2. What is a relative clause construction, and how does it emerge?
Before the paper dives into the origin and emergence of the relative clause construction in a young sign language, I will define the target grammatical construction. In order to avoid circularity, the paper defines the construction without reference to particular formal values. For this reason, this paper opts for a semantic or functional definition of the relative clause construction (Hendery 2012).
2.1 The function of the relative clause construction
The functional definition of relative clauses that I adopt is based on insights from Keenan and Comrie (1977), Downing (1978), Cristofaro (2003), Givón (2009) and Hendery (2012).
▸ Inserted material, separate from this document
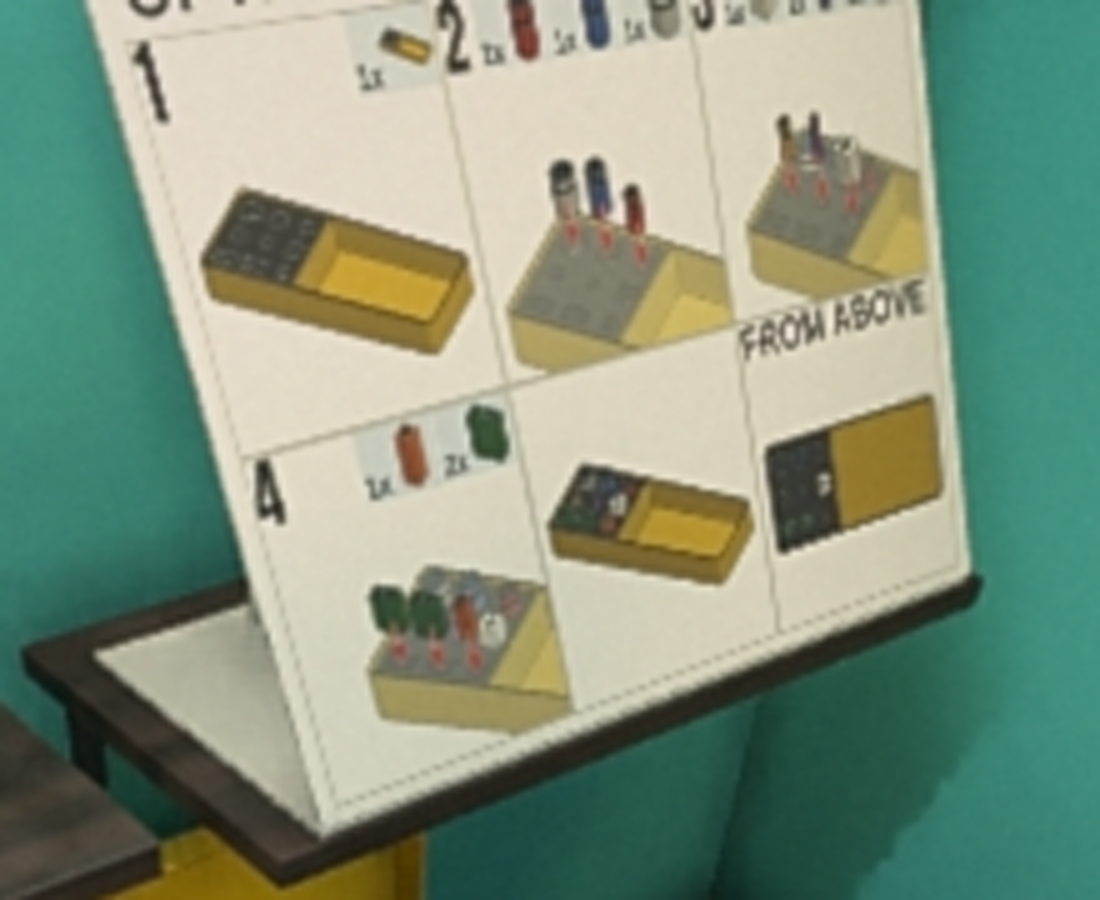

Functional equivalents of relative clauses – abbreviated as RCs – are characterized by the following features and exemplified in Example (1):
They contain some sort of predicate.
They are linked to another clause.
They delimit the reference of a noun phrase by specifying the role of the referent of the noun phrase in the situation described by the predicate of the relative clause.
- (1)
- The book I read was very interesting.
The main function of the relative clause I read is singling out the referent, book, for further elaboration in the main clause, was very interesting. It thus fulfills the function of specification subserving the referential function. On the other hand, the property of being interesting is outside of this grouping, since it is expressed by the main-clause predicate at a higher level of grammatical organization.
The functional definition of the RC constructions rests on a more general functional definition of subordination, which involves a cognitive asymmetry established between two or more states of affairs (Croft 1995; Cristofaro 2003). In terms of the information structure, the subordinated event in RCs tends to present non-asserted, given information, whereas the non-subordinated event asserts, that is, provides new information (Cristofaro 2003; see also Lambrecht 1996). The fact that relative clauses subserve the referential function of the nominal might explain their major discourse functions. It has been observed that relative clauses often act as topics in discourse by presenting referents as anchors (Prince 1981: 236) for subsequent main predication.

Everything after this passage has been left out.